When I first started looking into object-oriented ontology I found all the talk of being (sometimes capitalized as Being) a bit peculiar, and this despite the fact that I’d read a fair amount of such talk in my youth and didn’t find it peculiar then. What had happened since then that made such ordinary philosophical discourse seem odd?
And correlation, as in correlationism, that really had me spinning. I read the words and made sense of them one at a time, but the sentences didn’t hold together for me. I couldn’t grasp what’s being talked about. I didn’t resonate. It just stayed there, like a lump of indigestible meat.
While talk of being and correlationism no longer seems strange, I’m still not sure what’s being talked about. I’m not even sure that the talkers themselves know. Consider this passage from Alexander Galloway’s recent cri de Coeur in Critical Inquiry, The Poverty of Philosophy: Realism and Post-Fordism (vol. 39, Winter 2013, p. 354):
For Meillassoux correlationism means that knowledge of the world is always the result of a correlation between subject and object. “By ‘correlation’ we mean the idea according to which we only ever have access to the correlation between thinking and being, and never to either term considered apart from the other,” Meillassoux writes. Under the system of correlationism, subjectivity and objectivity are forever bound together.
Meillassoux’s statement naively reads as though there is being somewhere out there, like kumquats, x-rays, and elephants, and there is thinking, again somewhere out there, like galaxies, frogs, and geodes. And those things out there, being and thinking, they are terms than cannot be separately considered. What can that possibly mean?
I sort of understand what’s going on with being in the case of reductionism. The only thing that’s real is little tiny particles. Everything else can be reduced to them. So far, so good. Now we add “being” into the verbal mix. Is being some kind of metaphysical ‘stuff’ that the tiny particles have but nothing else does? Or is it merely a predicate that can be applied to those tiny particles, but nothing else? If so, what is it predicating of them? The question of whether or not being is a predicate, that's an old one, no?

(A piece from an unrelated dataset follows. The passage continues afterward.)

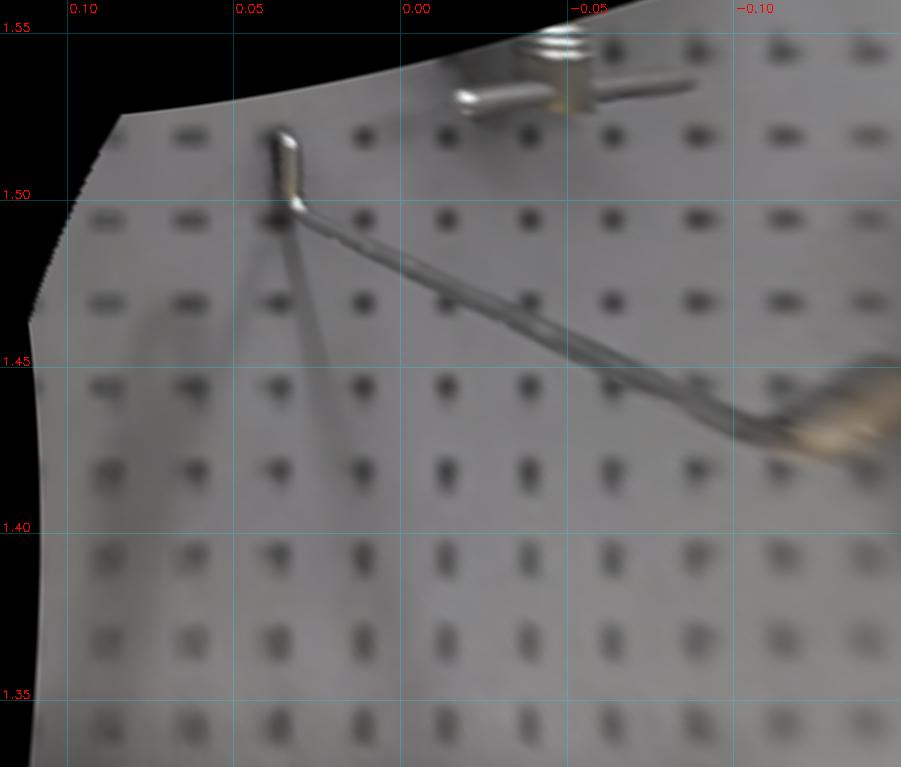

So, when I’m reading Meillasoux’s statement I’m imagining one cloud out there that’s labeled ‘being’ and another one labeled ‘thinking.’ I then imagine little spots in each cloud and lines connecting a spot in the being cloud with a spot in the thinking cloud. Those lines are the correlations which the correlationist can’t get rid of. The anti-correlationist just erases them, or never draws them in the first place.
That all seems very muddy. To talk of being in this way is to reify it implicitly and it is that implicit reification that is the immediate sense of the assertion. One then has to pile on more prose to combat that implicit reification. No, that’s not what we mean. It’s more like THIS, or THIS, or well, not quite THAT, but THIS is better. And so on.
And THAT’s philosophy? Seems silly? And, put THAT way, it IS silly.
I can see why the Anglophone linguistic turners wanted to purge philosophical talk of questionable language.